Naquela sexta-feira, ao fim de uma semana exaustiva, Isabela foi surpreendida por um convite da equipe para um happy hour no pub local. Ela hesitou por um instante, mas acabou aceitando. Afinal, se enturmar com os colegas era importante. O local escolhido ficava na rua da editora, era um pub tradicional inglês, com luzes baixas e paredes de madeira escura. Isabela chegou um pouco atrasada, e o clima já estava animado. Tom, James e Emily riam enquanto contavam histórias do cotidiano da editora, e Claire já havia pedido uma rodada de bebidas.

- Que bom que você veio, Isabela! – disse Tom, acenando para ela. – Isso aqui– Isso aqui não é a mesma coisa sem a nossa nova colega.

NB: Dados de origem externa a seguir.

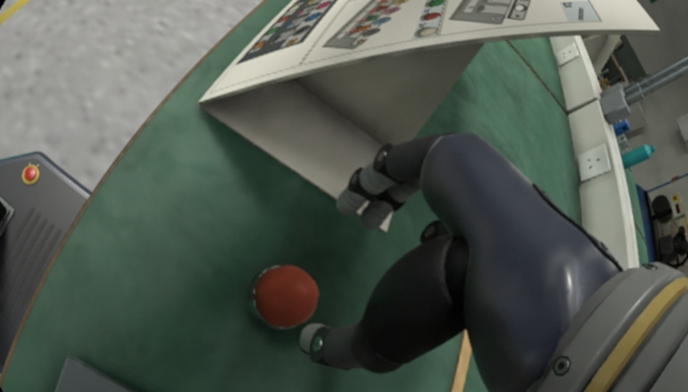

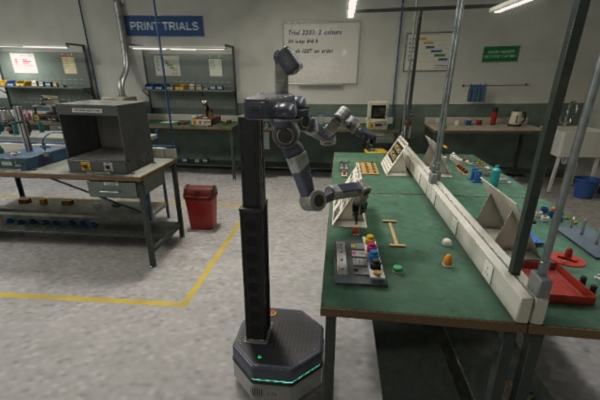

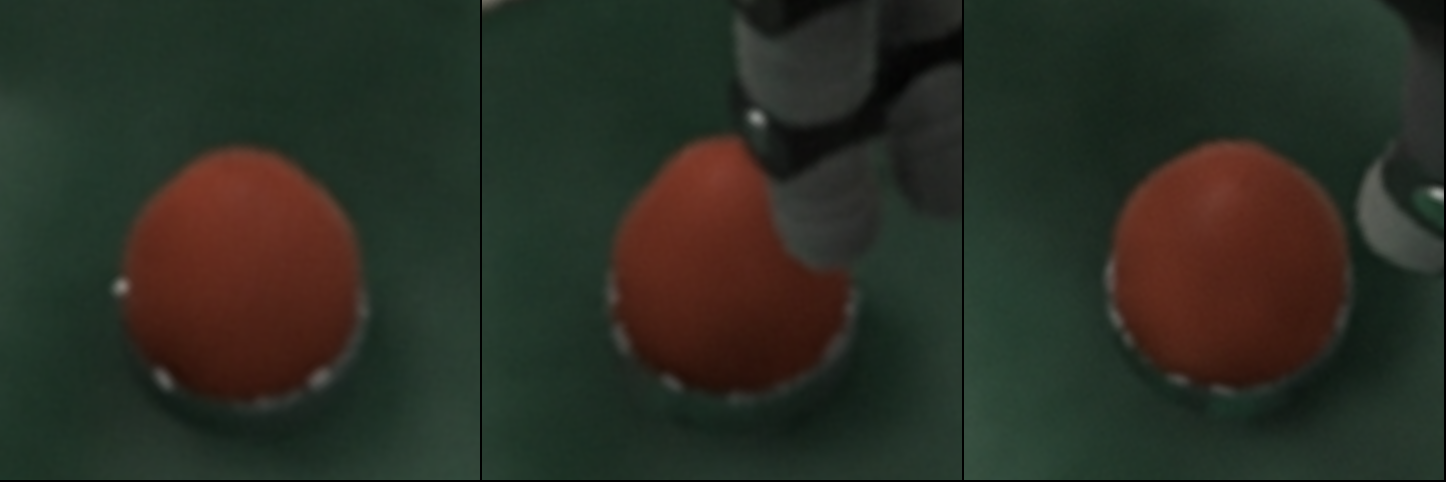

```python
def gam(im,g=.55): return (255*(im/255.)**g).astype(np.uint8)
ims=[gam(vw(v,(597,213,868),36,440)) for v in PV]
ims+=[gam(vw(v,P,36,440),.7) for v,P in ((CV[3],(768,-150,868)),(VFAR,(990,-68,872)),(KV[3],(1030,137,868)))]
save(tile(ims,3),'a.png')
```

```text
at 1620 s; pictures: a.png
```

Ela sorriu, agradecida pela acolhida calorosa, e logo entrou no clima da conversa. A noite parecia que seria leve e descontraída, até que, de repente, a porta do pub se abriu e Ethan Dave entrou. Um silêncio breve tomou conta do grupo. Ethan raramente participava desses eventos sociais, o que tornava sua presença uma surpresa. No entanto, a equipe logo retomou o ritmo habitual, como se fosse algo normal.

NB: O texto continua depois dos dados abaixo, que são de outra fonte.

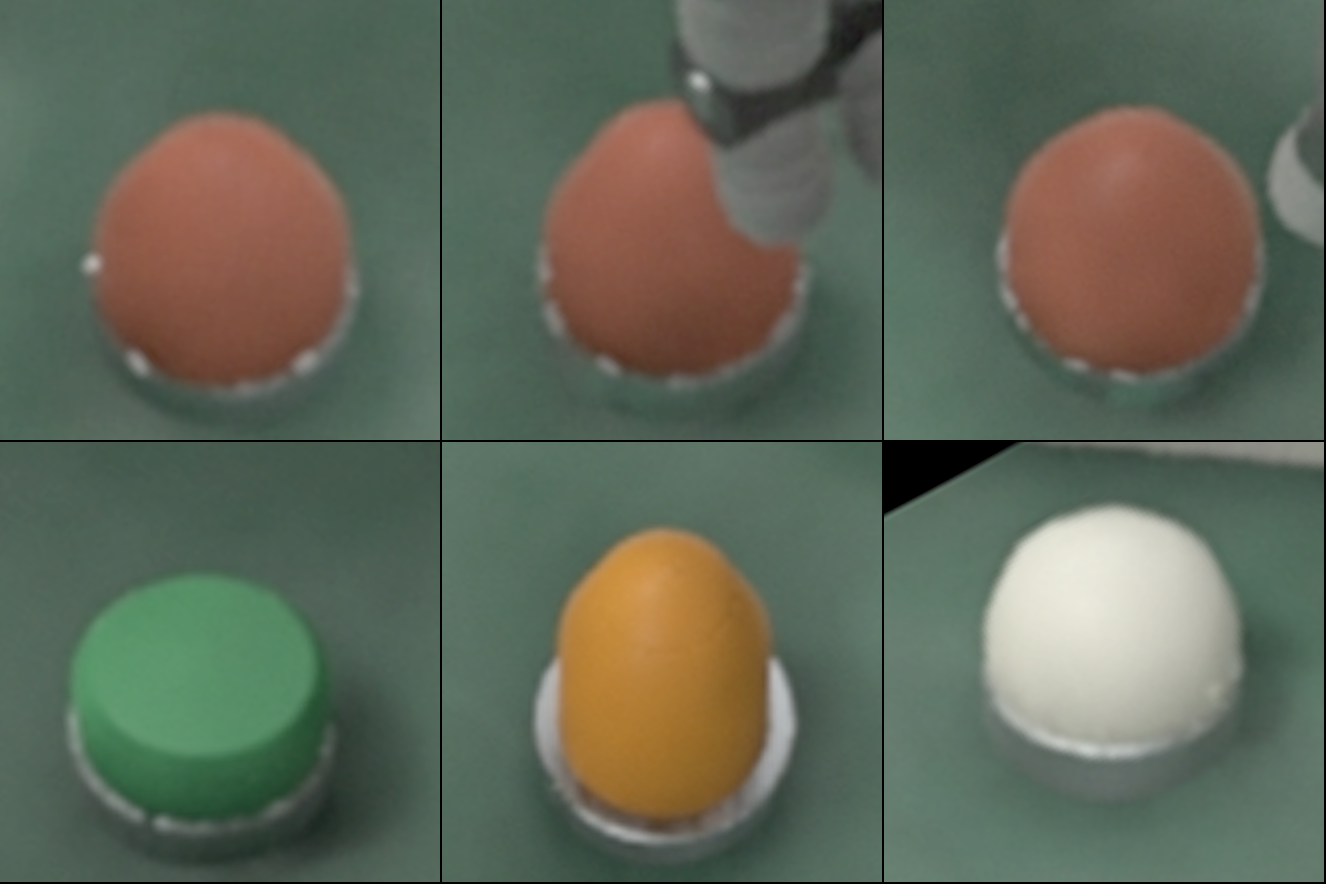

Isabela, por sua vez, sentiu o coração acelerar. Ele estava vestido de forma mais leve, sem o terno e gravata e com os dois primeiros botões de sua camisa abertos, com as mangas arregaçadas, dando um ar menos formal, mas ainda assim intimidador. Ele trocou algumas palavras rápidas com Tom e Jaime, pegou uma cerveja e se aproximou do grupo, sentando-se em uma cadeira próximo a Isabela.

Ela sentia o peso de sua presença, mesmo que ele não a estivesse olhando diretamente. A conversa fluía, mas Isabela se sentia distraída para o assunto, porém estava ciente de cada movimento de Ethan, de como ele parecia à vontade, mas ao mesmo tempo inacessível. Em determinado momento, seus olhares se cruzaram. O azul-cinza de seus olhos encontrou o dela por um instante que pareceu mais longo do que realmente foi. Isabela sentiu um calor percorrer seu corpo, uma onda de desejo que a deixou desnorteada e assustada, pois apenas um olhar a deixou molhada e querendo descobrir mais. Ele sorriu levemente, algo que ela nunca havia visto no escritório, e logo voltou sua atenção para outra parte da mesa.

Aquela troca de olhares foi suficiente para mexer com os nervos de Isabela. Por que ele tinha que ser tão bonito? E por que ela não conseguia parar de pensar nele? Ela não queria se distrair com nada disso, esse não era o propósito de sua mudança de país. Não sabia nem se ele era solteiro e mesmo assim, ele não saía de seus pensamentos.

Enquanto a noite avançava, Ethan continuava interagindo com o grupo, mas seus olhos frequentemente voltavam para Isabela. Ele a observava rindo com os colegas, os olhos brilhando sob a luz suave do pub. Havia algo na maneira como ela ocupava o espaço, sem esforço, que o intrigava profundamente. Ele sabia que havia uma linha tênue entre o profissional e o pessoal, e que cruzá-la seria perigoso. Mas ao mesmo tempo, não conseguia evitar a crescente curiosidade.

Perto da meia-noite, o grupo começou a se dispersar. Ethan se levantou e, com um último olhar para Isabela, despediu-se de todos. Isabela observou-o sair, sentindo-se dividida entre o alívio e excitação. O ar da noite estava frio, porém ela decidiu caminhar até o apartamento, esfriando um pouco o turbilhão de emoções que se agitava dentro dela.

A semana havia terminado, mas o jogo entre ela e Ethan estava apenas no início. Ela sabia que, de alguma forma, aquele homem de olhares intensos e presença imponente faria parte de seus dias. E, ansiava por isso, mesmo sem saber onde aquilo a levaria.